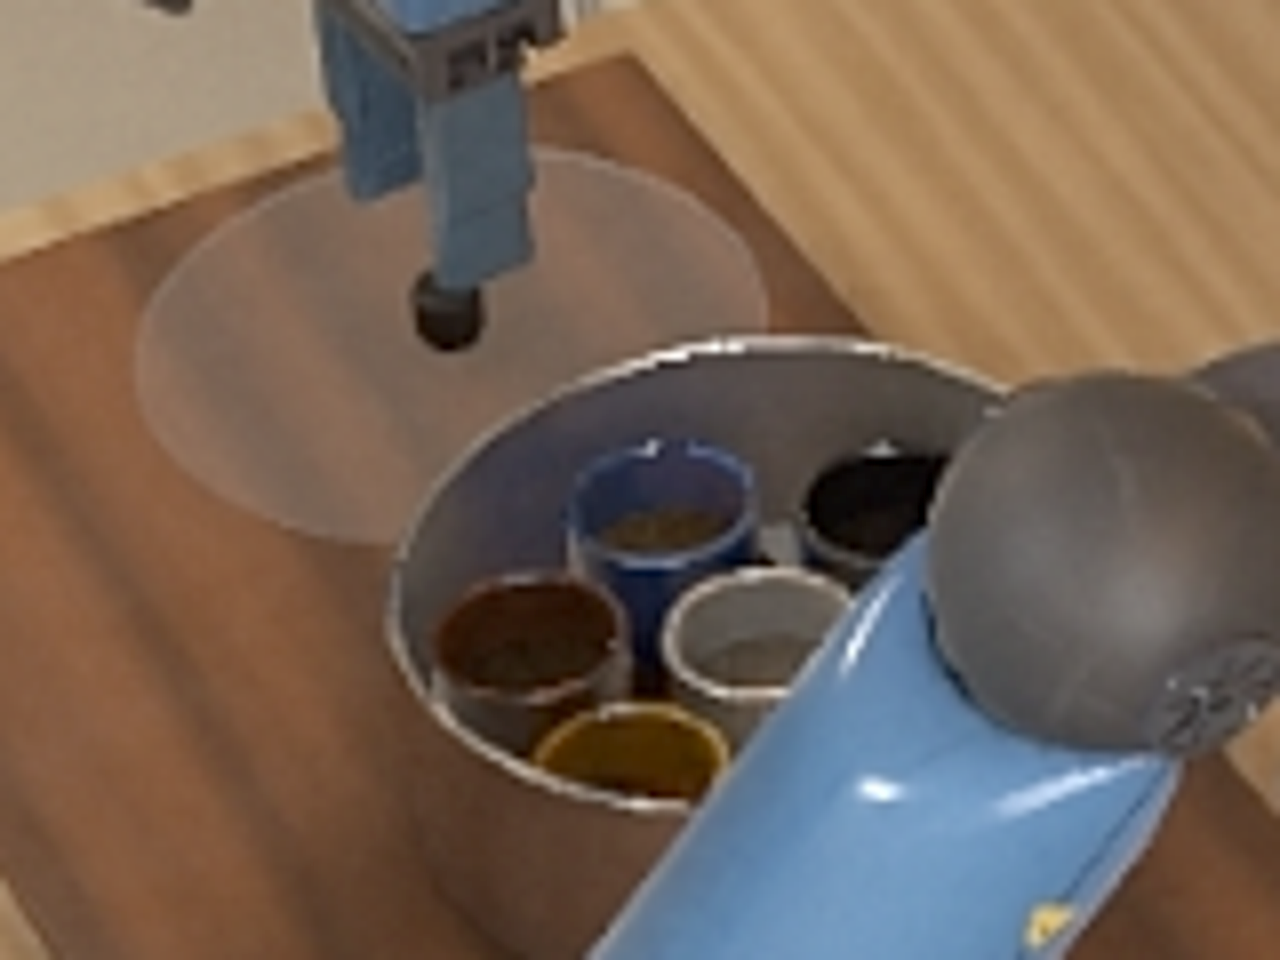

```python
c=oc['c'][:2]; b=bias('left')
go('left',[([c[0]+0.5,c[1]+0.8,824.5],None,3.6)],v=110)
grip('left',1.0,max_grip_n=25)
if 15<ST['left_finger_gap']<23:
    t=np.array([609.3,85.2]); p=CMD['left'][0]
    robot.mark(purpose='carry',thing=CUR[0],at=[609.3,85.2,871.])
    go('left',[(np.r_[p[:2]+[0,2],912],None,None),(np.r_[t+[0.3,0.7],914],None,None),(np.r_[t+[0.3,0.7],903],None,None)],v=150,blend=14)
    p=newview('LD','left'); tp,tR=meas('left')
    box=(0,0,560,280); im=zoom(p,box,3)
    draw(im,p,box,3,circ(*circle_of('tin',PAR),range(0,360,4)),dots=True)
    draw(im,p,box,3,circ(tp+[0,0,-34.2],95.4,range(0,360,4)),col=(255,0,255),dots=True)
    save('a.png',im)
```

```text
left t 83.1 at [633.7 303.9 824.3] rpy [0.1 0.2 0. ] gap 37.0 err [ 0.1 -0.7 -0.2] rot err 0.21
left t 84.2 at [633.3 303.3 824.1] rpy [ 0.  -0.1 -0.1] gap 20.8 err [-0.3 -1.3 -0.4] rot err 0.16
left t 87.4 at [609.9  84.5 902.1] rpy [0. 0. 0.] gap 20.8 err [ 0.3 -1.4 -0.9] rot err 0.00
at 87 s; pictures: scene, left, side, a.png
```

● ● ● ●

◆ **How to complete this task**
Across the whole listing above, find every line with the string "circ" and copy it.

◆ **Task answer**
    draw(im,p,box,3,circ(*circle_of('tin',PAR),range(0,360,4)),dots=True)
    draw(im,p,box,3,circ(tp+[0,0,-34.2],95.4,range(0,360,4)),col=(255,0,255),dots=True)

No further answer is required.